Willi Wülbeck

Personal information
- Full name: Wilhelm Wülbeck
- Born: 18 December 1954 (age 71) Oberhausen, West Germany
- Height: 186 cm (6 ft 1 in)
- Weight: 69 kg (152 lb)

Sport
- Sport: Athletics
- Event(s): 800 m, 1500 m, mile
- Club: SC Rot-Weiß Oberhausen SG Osterfeld Oberhausen TV Wattenscheid

Achievements and titles
- Personal best(s): 800 m – 1:43.65 (1983) 1500 m – 3:33.74 (1980) Mile – 3:56.38 (1979)

Medal record
Representing West Germany
World Championships
| Gold medal – first place | 1983 Helsinki | 800 m |
IAAF World Cup
| Bronze medal – third place | 1977 Düsseldorf | 800 m |
| Bronze medal – third place | 1979 Montreal | 800 m |

= Willi Wülbeck =

German middle-distance runner

Wilhelm "Willi" Wülbeck (born 18 December 1954) is a retired German middle-distance runner. Competing in the 800 m he finished fourth at the 1976 Summer Olympics. He missed the 1980 Moscow Olympics due to the West German boycott and could not participate in the 1984 Summer Olympics because of an injury. He also finished eighth at the 1974 and 1982 European Championships.

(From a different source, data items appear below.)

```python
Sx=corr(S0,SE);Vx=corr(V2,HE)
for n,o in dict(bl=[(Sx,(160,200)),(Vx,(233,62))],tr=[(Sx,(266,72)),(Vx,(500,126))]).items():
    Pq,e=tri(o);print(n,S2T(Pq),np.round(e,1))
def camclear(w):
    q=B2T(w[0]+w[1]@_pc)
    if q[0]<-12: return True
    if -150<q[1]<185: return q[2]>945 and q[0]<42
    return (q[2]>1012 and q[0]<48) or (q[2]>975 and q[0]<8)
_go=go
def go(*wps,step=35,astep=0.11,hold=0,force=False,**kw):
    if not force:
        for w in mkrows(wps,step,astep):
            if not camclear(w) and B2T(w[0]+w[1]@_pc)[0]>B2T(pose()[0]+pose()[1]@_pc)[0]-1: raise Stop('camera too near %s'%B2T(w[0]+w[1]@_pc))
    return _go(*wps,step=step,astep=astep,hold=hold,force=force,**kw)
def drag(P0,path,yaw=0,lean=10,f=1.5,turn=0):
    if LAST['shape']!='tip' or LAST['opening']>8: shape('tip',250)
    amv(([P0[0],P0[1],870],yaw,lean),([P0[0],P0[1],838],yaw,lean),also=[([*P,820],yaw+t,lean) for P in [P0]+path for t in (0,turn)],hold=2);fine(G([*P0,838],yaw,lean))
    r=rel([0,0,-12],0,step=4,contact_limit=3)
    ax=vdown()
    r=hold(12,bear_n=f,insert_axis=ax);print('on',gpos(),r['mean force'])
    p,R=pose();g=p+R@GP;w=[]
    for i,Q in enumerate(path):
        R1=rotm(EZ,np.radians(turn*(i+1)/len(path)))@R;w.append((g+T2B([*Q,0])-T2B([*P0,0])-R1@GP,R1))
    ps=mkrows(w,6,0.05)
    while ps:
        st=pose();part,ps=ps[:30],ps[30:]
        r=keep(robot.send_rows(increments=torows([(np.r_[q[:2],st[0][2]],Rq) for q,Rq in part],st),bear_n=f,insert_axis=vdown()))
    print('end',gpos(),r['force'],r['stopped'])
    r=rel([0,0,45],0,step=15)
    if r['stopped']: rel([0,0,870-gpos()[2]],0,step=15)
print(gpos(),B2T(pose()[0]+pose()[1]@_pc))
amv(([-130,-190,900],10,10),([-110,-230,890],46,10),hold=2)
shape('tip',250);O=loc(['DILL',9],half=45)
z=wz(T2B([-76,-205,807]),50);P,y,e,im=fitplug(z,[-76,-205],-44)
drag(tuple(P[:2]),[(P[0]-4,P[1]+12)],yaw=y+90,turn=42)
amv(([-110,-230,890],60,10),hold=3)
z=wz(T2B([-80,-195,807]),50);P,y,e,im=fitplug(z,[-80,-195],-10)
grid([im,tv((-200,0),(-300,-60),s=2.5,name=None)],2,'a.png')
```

His greatest success came as he won the gold medal at the 1983 World Championships in Helsinki. Wülbeck ran a time of 1:43.65 which remains the German record. In the 1500 metres his personal best time was 3:33.74 minutes, achieved in August 1980 in Koblenz. This result places him seventh on the German all-time performers list.

Wülbeck won ten consecutive West German championships over 800 m (1974–1983), an unprecedented achievement. He received multiple national awards, including the Silver Bay Leaf in 1980, the Rudolf Harbig Memorial Award in 1984, and the Sports Badge of North Rhine Westphalia in 1983. In 2002 he was an ambassador for the unsuccessful German 2012 Olympic bid.

Wülbeck studied biology and sports and after retiring from competitions become a sports teacher. He later worked as a public relation consultant for a sporting goods enterprise and as a freelance sports journalist. He also founded a sports school and a public relations agency in Duisburg. From 1992 to 2006 he headed the athletics department at ASV Duisburg.